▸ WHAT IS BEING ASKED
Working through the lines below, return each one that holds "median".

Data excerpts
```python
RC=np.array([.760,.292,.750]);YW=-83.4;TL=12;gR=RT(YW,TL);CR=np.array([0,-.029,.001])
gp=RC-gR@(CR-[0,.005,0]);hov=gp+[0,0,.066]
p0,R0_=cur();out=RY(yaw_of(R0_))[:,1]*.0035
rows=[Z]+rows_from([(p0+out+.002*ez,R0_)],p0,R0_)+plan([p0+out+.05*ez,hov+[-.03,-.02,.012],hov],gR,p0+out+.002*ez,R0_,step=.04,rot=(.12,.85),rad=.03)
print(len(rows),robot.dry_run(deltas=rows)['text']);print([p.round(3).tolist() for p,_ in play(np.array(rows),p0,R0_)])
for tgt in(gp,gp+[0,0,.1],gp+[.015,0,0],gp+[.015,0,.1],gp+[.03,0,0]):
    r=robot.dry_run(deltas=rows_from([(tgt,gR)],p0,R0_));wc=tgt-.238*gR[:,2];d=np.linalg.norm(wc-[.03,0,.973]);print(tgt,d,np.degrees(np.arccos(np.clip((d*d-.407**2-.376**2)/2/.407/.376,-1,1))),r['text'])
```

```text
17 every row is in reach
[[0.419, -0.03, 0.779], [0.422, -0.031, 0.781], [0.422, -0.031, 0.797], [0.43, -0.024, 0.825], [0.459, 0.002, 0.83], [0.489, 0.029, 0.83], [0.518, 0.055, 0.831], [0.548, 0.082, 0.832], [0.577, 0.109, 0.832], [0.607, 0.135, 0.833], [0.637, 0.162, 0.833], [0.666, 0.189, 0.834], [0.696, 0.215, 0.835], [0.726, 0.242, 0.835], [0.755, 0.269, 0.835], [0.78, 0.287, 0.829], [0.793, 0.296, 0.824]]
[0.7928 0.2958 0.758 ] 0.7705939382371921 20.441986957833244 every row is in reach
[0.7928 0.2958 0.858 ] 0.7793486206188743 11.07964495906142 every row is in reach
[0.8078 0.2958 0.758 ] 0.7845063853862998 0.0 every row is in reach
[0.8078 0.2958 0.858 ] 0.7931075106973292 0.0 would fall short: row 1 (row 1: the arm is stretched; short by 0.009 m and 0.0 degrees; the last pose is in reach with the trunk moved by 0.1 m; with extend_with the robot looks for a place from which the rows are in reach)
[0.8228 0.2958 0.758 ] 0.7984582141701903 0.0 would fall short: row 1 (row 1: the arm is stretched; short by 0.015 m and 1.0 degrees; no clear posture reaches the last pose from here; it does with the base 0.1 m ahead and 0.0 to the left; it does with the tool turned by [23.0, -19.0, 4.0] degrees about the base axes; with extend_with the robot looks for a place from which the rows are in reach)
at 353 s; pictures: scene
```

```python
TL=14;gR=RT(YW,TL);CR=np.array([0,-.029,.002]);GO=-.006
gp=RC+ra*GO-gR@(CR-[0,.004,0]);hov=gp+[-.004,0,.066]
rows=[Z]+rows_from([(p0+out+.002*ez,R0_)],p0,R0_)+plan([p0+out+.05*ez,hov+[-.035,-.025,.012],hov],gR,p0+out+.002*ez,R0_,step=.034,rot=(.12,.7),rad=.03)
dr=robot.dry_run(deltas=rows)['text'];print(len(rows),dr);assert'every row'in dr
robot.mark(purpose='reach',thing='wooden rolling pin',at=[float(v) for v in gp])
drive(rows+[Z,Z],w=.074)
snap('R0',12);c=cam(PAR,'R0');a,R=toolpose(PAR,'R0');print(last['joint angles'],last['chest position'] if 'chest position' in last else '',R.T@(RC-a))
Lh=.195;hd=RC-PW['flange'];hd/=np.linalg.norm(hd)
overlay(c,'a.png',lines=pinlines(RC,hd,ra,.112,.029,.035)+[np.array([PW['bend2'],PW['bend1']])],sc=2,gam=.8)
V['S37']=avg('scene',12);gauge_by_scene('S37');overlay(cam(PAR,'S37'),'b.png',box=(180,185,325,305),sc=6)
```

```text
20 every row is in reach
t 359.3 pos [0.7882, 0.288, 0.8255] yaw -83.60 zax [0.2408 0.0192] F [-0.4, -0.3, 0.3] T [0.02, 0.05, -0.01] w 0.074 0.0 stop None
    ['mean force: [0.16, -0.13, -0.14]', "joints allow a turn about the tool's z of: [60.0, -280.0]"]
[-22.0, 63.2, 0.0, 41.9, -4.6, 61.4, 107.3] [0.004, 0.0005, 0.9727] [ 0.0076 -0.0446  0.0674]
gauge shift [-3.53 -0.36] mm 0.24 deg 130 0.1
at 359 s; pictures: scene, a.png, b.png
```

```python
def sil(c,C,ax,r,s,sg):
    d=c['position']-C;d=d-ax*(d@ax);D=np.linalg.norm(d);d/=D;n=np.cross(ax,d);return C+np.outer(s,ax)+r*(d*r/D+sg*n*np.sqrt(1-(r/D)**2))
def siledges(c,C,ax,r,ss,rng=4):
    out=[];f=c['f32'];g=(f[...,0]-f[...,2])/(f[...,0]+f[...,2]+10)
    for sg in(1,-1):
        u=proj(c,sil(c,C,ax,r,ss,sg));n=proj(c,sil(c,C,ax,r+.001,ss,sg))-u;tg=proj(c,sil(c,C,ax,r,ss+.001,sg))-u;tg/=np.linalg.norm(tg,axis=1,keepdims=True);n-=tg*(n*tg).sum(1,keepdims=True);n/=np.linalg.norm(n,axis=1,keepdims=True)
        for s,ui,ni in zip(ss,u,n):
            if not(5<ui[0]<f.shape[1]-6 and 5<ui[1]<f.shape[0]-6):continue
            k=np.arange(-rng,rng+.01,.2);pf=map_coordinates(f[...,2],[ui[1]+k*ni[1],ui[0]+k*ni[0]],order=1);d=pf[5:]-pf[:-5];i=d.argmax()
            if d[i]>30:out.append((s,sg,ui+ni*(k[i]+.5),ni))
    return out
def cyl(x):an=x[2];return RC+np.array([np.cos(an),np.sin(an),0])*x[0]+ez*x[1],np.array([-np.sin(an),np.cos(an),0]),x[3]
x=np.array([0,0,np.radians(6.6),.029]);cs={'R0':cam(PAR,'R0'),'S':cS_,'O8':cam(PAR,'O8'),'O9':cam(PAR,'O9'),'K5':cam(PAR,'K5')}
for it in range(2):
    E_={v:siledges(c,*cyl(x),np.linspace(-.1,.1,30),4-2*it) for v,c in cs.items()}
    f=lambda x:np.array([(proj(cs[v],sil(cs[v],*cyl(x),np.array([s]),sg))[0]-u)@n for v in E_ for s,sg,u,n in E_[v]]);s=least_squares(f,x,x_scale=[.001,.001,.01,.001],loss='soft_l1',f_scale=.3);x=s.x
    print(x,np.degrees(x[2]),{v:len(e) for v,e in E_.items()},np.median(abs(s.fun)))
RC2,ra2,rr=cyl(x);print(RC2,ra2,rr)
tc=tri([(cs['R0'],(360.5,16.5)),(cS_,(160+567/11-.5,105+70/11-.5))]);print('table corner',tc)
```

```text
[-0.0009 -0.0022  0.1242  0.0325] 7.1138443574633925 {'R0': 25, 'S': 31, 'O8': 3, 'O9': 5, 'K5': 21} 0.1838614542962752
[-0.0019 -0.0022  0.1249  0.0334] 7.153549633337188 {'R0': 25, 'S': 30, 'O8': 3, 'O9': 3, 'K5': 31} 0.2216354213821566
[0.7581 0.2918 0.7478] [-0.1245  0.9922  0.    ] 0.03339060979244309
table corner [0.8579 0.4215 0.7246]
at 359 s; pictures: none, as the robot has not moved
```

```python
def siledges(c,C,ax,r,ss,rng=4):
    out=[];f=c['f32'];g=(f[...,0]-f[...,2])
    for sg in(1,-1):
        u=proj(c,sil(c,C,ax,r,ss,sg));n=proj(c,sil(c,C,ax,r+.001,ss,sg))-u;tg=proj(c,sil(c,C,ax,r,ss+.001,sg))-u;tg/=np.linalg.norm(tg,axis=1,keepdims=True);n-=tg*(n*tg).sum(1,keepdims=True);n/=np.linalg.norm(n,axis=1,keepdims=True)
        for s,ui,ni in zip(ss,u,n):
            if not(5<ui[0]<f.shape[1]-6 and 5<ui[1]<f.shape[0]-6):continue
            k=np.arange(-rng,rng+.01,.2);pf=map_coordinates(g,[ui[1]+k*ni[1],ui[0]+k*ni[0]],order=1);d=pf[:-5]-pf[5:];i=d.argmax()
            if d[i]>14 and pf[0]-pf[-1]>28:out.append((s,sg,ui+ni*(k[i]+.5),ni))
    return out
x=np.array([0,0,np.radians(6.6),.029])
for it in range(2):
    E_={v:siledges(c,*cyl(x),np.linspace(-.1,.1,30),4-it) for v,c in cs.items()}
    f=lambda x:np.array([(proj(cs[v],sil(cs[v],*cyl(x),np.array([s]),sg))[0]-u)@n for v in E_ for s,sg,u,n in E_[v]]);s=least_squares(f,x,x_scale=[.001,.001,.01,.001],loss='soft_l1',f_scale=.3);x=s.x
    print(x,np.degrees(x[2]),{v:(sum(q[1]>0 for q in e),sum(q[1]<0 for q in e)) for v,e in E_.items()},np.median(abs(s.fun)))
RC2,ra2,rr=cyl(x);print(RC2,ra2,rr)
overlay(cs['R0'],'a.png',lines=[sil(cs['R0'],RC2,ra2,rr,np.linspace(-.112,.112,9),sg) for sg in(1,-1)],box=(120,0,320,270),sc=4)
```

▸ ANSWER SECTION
    print(x,np.degrees(x[2]),{v:len(e) for v,e in E_.items()},np.median(abs(s.fun)))
    print(x,np.degrees(x[2]),{v:(sum(q[1]>0 for q in e),sum(q[1]<0 for q in e)) for v,e in E_.items()},np.median(abs(s.fun)))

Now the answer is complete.